If a story is to be told, then something must matter to someone.
In "The Saturn Game," role playing games matter to some central characters.
In "Wings of Victory," it matters where the inhabitants of a newly discovered terrestroid planets are and, in particular, whether the large flyers are intelligent.
In "The Problem of Pain," it matters how someone dies and, beyond that, what God is like.
In "How To Be Ethnic In One Easy Lesson," it matters whether Jim Ching becomes a spaceman and, as one step on the way to this goal, how he satisfies the immediate demands of his counselor.
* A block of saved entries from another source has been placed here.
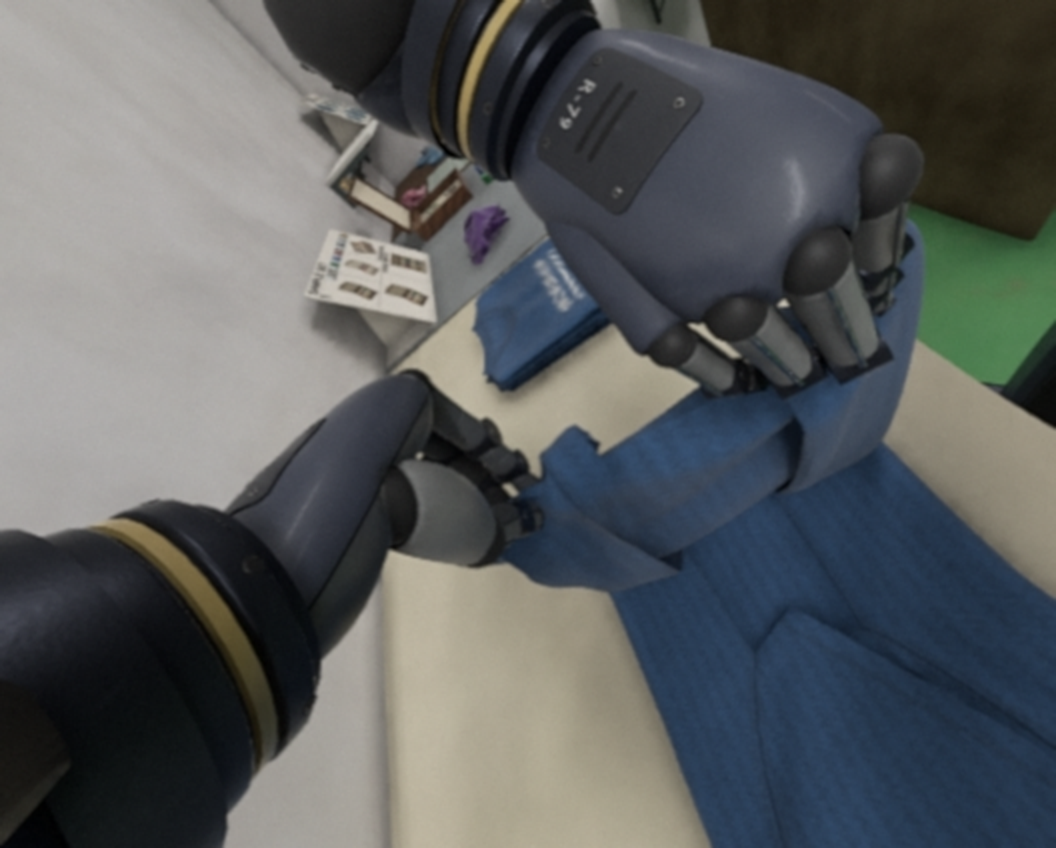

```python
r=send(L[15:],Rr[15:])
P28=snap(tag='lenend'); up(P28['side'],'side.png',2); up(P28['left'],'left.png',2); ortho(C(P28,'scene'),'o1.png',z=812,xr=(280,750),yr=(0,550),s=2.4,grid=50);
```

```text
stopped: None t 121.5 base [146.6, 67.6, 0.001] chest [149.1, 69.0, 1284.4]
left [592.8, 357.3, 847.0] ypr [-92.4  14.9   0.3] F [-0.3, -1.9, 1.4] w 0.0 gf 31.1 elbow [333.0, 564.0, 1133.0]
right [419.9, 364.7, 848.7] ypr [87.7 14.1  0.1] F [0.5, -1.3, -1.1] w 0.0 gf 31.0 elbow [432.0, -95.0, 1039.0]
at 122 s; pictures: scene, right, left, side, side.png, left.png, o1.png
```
In "Margin of Profit," it matters whether Nicholas van Rijn makes a profit and also how he does it. Some means are morally unacceptable to van Rijn but not to everyone which, eventually, will be a problem in the Polesotechnic League.
The practical problems are decisively solved; the psychological and philosophical problems less so.
1 comment:
Kaor, Paul!
And I hope you will read Robert Zubrin's book THE CASE FOR SPACE, mot only because of his arguments advocating a REAL space program, but because what he says about environmental problems makes more sense than what I've seen almost anywhere else.
I know role playing games fascinates many, but I've never got "into" them. Not that easy for me to pretend to be other than what I really am.
And I've expressed my disagreements with Ythrian views.
If enough people in Old Nick's "way of life" had shared his sense of ethics, then the Polesotechnic League would not have been mortally wounded in MIRKHEIM.